Comme Mitterrand, Hollande ne peut se présenter devant les Français en étant l’otage d’un parti sans identité claire, minée par les clivages et les querelles et en bien plus mauvais état qu’en 1988. Dans les années 70, les socialistes se disputaient sur le point de savoir comment rompre avec le capitalisme. Dans les années 2010, Le PS est comme le village gaulois d’Astérix, on s’y bat en se jetant les poissons de Cambadélix à la figure, mais on ne sait même plus pourquoi. Quel intérêt alors, à conserver en l’état un parti qui ne dit plus rien à l’époque? Sérieusement, à part Gérard Filoche, quel membre du Parti socialiste veut encore rompre avec le capitalisme en 2015?
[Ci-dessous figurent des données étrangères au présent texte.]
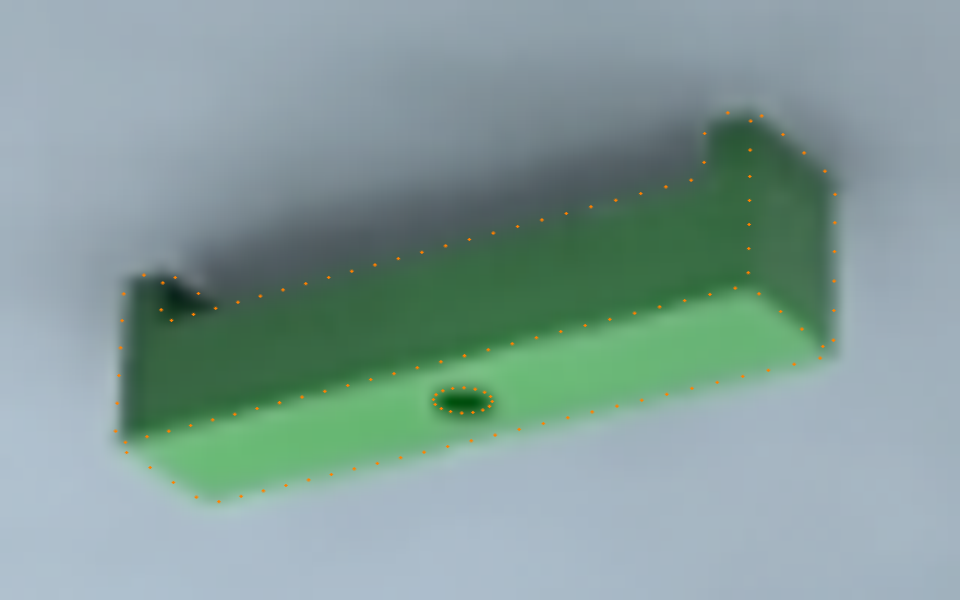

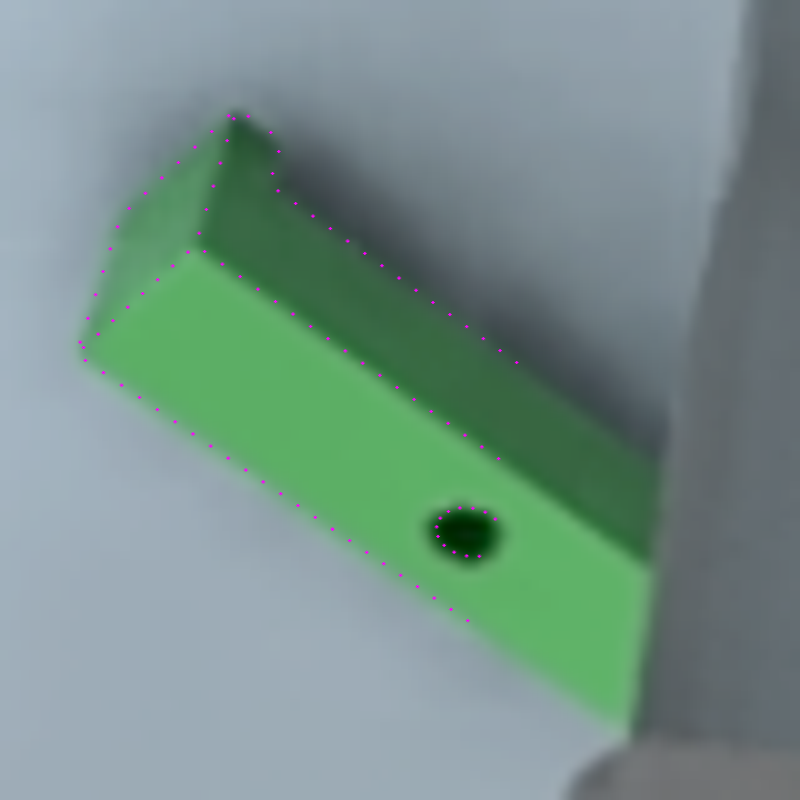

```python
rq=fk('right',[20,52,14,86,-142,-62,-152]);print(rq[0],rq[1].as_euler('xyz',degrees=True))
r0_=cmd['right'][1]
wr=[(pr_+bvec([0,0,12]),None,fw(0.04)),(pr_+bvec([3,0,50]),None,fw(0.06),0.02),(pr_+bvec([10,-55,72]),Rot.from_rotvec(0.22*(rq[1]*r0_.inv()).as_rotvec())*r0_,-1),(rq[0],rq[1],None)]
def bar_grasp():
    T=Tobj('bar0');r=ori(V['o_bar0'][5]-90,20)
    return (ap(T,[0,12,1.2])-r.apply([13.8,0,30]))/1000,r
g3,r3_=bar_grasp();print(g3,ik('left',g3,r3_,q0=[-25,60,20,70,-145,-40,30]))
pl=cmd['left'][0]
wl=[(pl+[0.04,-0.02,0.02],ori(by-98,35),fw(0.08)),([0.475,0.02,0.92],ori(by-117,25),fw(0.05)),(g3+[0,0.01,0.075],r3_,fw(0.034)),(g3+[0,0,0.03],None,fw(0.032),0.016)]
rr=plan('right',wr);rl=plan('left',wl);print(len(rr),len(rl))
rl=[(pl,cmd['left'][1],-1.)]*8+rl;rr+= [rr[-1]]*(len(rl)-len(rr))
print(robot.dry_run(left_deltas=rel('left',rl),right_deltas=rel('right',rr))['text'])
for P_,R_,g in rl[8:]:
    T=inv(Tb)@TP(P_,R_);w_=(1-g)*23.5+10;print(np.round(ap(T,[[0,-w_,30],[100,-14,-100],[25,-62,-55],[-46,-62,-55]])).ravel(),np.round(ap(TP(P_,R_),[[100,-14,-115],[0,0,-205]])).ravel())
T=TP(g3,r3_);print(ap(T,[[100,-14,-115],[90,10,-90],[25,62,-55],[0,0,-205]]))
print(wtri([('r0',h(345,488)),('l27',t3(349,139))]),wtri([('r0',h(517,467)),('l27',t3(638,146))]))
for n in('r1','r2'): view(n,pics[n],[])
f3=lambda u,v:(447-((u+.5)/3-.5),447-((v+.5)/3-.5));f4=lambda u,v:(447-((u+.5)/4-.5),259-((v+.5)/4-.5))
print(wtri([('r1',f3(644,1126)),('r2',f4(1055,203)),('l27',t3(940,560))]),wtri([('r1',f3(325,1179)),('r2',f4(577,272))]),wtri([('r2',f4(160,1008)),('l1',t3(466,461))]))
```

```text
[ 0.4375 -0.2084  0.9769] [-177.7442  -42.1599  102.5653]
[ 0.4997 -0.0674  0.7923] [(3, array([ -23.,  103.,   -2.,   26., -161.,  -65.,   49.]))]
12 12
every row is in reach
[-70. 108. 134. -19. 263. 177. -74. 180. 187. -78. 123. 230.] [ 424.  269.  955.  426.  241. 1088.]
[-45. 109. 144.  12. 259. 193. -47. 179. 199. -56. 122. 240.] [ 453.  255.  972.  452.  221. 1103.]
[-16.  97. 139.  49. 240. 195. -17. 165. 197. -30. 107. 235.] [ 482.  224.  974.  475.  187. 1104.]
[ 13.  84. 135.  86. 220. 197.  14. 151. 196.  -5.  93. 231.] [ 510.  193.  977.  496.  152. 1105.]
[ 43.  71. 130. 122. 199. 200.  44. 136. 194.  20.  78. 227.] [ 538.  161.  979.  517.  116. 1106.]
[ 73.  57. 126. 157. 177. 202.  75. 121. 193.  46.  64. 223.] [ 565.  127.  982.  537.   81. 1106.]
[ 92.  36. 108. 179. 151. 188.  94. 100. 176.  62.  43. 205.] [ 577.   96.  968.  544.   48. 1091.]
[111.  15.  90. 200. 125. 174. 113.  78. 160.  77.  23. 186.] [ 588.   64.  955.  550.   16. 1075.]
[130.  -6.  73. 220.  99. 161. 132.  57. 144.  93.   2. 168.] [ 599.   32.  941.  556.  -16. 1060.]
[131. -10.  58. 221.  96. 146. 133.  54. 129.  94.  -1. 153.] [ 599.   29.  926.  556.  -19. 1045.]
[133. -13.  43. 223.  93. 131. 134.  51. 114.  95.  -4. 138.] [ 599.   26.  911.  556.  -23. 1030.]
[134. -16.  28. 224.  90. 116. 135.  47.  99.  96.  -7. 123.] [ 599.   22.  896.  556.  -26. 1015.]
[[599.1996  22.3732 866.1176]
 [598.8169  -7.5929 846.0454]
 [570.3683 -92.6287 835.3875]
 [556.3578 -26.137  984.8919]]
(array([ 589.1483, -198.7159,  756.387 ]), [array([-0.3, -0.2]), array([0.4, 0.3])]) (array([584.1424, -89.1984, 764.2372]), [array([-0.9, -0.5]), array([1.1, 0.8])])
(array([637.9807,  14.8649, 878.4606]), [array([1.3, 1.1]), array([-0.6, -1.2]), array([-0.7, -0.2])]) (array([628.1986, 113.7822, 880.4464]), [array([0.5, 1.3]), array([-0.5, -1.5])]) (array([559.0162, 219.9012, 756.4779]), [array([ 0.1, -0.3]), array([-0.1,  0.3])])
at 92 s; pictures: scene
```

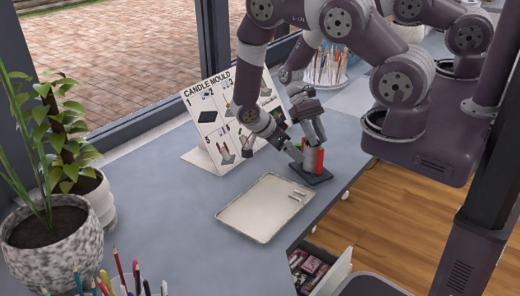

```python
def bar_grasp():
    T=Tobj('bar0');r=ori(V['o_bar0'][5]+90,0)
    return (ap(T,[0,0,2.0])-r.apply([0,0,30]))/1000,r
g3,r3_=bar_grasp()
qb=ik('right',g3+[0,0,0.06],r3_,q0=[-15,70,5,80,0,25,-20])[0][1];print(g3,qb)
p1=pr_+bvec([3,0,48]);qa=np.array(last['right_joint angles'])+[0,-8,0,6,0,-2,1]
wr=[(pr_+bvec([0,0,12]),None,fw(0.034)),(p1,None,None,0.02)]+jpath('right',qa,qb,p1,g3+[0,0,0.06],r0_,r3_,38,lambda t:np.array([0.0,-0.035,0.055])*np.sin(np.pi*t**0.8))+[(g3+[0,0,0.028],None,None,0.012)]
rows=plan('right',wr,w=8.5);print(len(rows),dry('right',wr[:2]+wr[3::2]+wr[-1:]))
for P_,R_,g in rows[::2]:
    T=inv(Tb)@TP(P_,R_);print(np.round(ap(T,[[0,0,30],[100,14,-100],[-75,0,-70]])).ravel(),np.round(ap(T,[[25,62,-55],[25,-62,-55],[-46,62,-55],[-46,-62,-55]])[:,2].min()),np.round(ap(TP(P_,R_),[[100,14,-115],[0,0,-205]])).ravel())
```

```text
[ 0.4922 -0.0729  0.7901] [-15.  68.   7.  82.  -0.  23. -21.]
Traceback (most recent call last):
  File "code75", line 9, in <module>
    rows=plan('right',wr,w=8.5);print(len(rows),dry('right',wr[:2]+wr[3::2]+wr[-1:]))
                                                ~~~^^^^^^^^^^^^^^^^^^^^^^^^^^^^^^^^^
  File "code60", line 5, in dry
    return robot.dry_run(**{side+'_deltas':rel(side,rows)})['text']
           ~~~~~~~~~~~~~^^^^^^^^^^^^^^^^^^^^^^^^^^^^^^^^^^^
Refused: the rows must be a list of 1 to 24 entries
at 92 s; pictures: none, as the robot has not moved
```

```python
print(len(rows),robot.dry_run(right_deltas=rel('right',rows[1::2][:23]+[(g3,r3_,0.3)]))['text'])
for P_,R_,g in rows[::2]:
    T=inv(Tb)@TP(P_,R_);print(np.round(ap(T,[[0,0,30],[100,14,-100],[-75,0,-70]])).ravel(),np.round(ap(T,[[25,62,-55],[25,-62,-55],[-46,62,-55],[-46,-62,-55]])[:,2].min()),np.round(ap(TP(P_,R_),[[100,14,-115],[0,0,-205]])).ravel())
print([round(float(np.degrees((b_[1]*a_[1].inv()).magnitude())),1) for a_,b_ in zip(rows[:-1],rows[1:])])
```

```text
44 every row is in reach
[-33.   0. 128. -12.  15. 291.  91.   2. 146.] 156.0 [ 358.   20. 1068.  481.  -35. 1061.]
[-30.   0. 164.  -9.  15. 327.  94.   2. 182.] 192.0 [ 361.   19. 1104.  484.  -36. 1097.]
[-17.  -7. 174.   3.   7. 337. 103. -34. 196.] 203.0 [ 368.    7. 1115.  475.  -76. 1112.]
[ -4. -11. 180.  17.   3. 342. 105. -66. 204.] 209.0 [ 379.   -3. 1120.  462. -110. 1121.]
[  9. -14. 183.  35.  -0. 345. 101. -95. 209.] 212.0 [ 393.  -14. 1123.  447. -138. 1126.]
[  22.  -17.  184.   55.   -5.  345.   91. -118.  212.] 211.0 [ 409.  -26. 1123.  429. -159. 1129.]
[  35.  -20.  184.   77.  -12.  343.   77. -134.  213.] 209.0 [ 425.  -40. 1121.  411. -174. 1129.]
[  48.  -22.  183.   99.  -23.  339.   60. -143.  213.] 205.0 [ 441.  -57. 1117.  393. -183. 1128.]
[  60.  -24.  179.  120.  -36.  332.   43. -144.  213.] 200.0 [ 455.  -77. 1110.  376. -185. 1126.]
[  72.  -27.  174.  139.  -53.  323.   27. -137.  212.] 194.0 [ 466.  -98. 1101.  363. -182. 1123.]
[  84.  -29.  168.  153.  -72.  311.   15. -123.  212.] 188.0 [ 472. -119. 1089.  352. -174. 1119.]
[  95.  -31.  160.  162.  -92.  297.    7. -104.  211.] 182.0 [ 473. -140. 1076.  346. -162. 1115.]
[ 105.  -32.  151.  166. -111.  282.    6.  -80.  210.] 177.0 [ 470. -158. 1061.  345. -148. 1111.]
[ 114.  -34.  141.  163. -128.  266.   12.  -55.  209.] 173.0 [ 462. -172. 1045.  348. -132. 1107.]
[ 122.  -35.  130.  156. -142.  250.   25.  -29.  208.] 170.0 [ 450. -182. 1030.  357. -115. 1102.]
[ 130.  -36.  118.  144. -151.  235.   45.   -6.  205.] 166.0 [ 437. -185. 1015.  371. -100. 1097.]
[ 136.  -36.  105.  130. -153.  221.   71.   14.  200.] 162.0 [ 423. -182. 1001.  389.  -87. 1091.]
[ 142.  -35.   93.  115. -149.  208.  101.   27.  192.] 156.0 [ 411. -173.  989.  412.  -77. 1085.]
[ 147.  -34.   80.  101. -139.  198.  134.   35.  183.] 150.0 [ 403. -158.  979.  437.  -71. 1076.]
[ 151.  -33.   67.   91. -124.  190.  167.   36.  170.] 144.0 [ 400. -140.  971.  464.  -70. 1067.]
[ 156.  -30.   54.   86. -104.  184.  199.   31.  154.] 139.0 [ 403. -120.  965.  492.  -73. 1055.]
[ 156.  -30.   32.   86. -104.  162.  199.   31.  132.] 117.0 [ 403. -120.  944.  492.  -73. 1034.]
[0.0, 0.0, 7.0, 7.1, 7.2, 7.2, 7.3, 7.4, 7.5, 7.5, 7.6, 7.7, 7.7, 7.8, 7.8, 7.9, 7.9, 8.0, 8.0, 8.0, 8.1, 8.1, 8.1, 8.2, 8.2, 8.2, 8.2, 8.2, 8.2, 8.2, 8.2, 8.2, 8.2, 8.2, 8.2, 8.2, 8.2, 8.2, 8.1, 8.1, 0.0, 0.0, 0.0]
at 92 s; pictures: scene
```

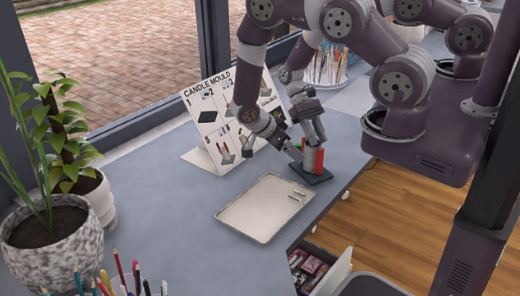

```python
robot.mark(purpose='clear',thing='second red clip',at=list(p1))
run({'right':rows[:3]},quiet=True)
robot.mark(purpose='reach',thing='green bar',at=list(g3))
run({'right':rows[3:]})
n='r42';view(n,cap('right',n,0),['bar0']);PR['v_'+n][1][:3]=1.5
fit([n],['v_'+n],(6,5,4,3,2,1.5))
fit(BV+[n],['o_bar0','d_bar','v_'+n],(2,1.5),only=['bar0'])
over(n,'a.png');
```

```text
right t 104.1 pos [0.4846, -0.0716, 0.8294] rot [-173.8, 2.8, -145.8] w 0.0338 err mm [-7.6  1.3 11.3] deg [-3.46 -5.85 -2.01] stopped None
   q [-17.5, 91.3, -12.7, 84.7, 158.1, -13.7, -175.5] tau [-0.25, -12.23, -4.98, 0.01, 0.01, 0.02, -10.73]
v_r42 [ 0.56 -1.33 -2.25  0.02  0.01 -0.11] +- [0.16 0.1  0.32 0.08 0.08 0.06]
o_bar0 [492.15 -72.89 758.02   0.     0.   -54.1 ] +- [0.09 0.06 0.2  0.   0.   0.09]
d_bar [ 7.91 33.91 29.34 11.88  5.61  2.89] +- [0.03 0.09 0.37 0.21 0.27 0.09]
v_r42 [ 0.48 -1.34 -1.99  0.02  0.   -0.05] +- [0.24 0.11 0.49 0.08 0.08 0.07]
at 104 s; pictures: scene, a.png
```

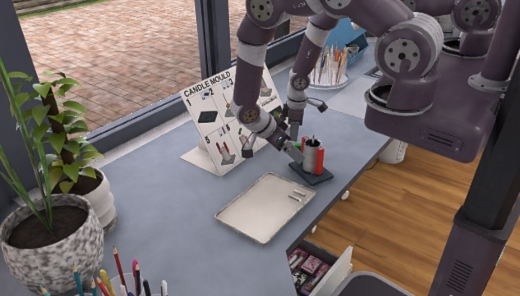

En 1988, François Mitterrand avait dépassé le problème en se présentant en candidat de la France unie, PS inclus. S’il avait été seulement candidat socialiste, il n’aurait jamais recueilli 34% des voix au premier tour de la présidentielle. En 2015, visant 2017, François Hollande est confronté au même impératif qui exige tout à la fois d’intégration et contournement du parti dans la construction de sa candidature. Non seulement, il lui est nécessaire de fédérer les énergies progressistes, de gauche et d’ailleurs, sur un "projet" commun, mais ce projet et cette fédération ne peuvent demeurer sous la tutelle du seul PS de Jean-Christophe Cambadélis, qui apparaît inapte à proposer la construction d’un abri politique commun. Preuve en est que lorsque Cécile Duflot cherche une maison commune de la gauche où s’abriter, "une coalition de transformation", elle se tourne vers François Hollande, pas vers Cambadélis et son alliance populaire qui sent bon le cartel des gauches des années 20…

En réalité, quelles que puissent être ses arrière-pensées éventuelles, derrière l’évocation d’un changement de nom du PS, Julien Dray a objectivement démontré que toute nouvelle candidature de François Hollande l’oblige à non seulement "dépasser le PS", comme le dit son Premier secrétaire, mais aussi le Premier secrétaire et les socialistes eux-mêmes. Le plus cocasse, c'est que Dray doit travailler avec Cambadélis au projet d'alliance populaire. Autant dire que sa sortie sur le changement de nom du PS ressemble à s'y méprendre à l'affichage d'une divergence entre le Premier secrétaire et lui sur la destination finale de cette alliance. In fine, à quoi et à qui va-t-elle servir? Un vaste champ de réflexion s'ouvre à l'observateur des choses socialistes... Les débats entre Dray et Cambadélis promettent d'être animés...

Quelle forme organisationnelle en faveur d’une nouvelle candidature Hollande ce "dépassement" du PS, qui ne peut être, en l'état, la seule vision de "l’alliance populaire" réduite au Cambadélisme, pourrait-il prendre? La création d’une Fédération de partis et groupements, comme le fut la FGDS des années 60? La juxtaposition de nouveaux mouvements citoyens, comme le fut SOS Racisme dans les années 80? Ou bien la synthèse de ces deux modèles, le tout débouchant à terme sur une coagulation synonyme d’agrégation permettant de construire à terme un authentique parti des démocrates, de Cohn-Bendit à Bayrou en passant par Macron? Un parti démocrate en somme, enfin en phase avec l’époque.